Venereal Diseases in New Zealand (1922) eBook

This eBook from the Gutenberg Project consists of approximately 83 pages of information about Venereal Diseases in New Zealand (1922).

Venereal Diseases in New Zealand (1922) eBook

This eBook from the Gutenberg Project consists of approximately 83 pages of information about Venereal Diseases in New Zealand (1922).

The Committee recommend that the serving of notices, &c., under these sections be done by officers of the Health Department and not by the police.  They also recommend that all proceedings taken under any Act having reference to venereal diseases should be heard in private unless the defendant applies for a hearing in open Court.

With regard to the effects of the actual operation of notification, examination, and isolation, the Commissioner of Public Health for West Australia, under date 25th August, 1922, advises the Committee that there is an increase in the number of cases attending public clinics, and that this is regarded not as evidence of increased incidence, but of increased interest and appreciation of early treatment by those suffering from the diseases.

SECTION 7.—­MARRIAGE CERTIFICATE OF HEALTH.

The Royal Commission on Venereal Disease reported that there was a vast amount of ignorance as to the dangers arising from the sexual intercourse of married persons one of whom had previously to the marriage contracted syphilis or gonorrhoea.  The effect upon the birth-rate, and the misery caused during married life, and in many cases to the offspring who survive, as they pointed out, are most serious, and the fact that the actual cause of the trouble often remains unknown and unrecognized prevents the calamity from serving the purpose of example or warning.
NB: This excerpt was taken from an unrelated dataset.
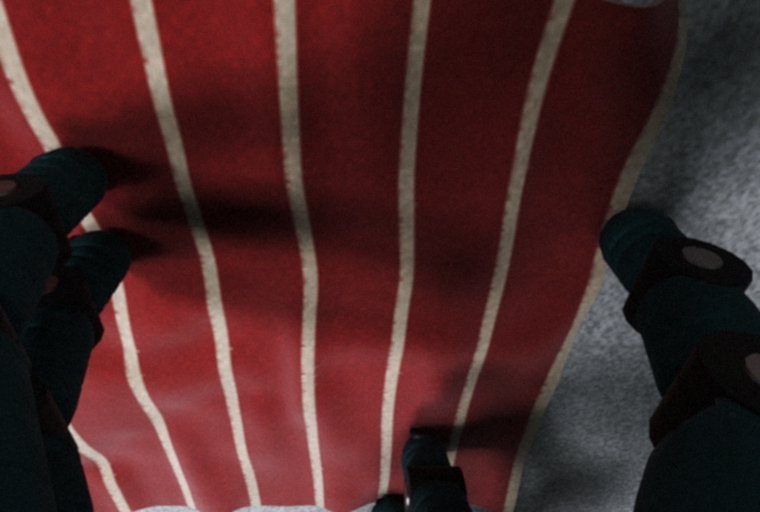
Some of the witnesses heard before the present Committee have urged that a certificate of good health, or at least a certificate of freedom from communicable disease, should be required from each party to a proposed marriage before the Registrar issued a license to marry.  The Royal Commission considered that “it would not be possible at present to organize a satisfactory method of certification of fitness for marriage.”  The National Birth-rate Commission, however, reported that in their opinion the question should be reconsidered with a view to legislation.

There is much to be said in favour of such a proposal from the point of view of national health.  If the system were adopted the certificate should, in the opinion of the present Committee, include freedom from mental disease as well as freedom from communicable disease.  But there are manifest difficulties in the way, chiefly in regard to the delicate and searching examination which would be required in the case of women before a doctor could certify positively to the absence of communicable disease.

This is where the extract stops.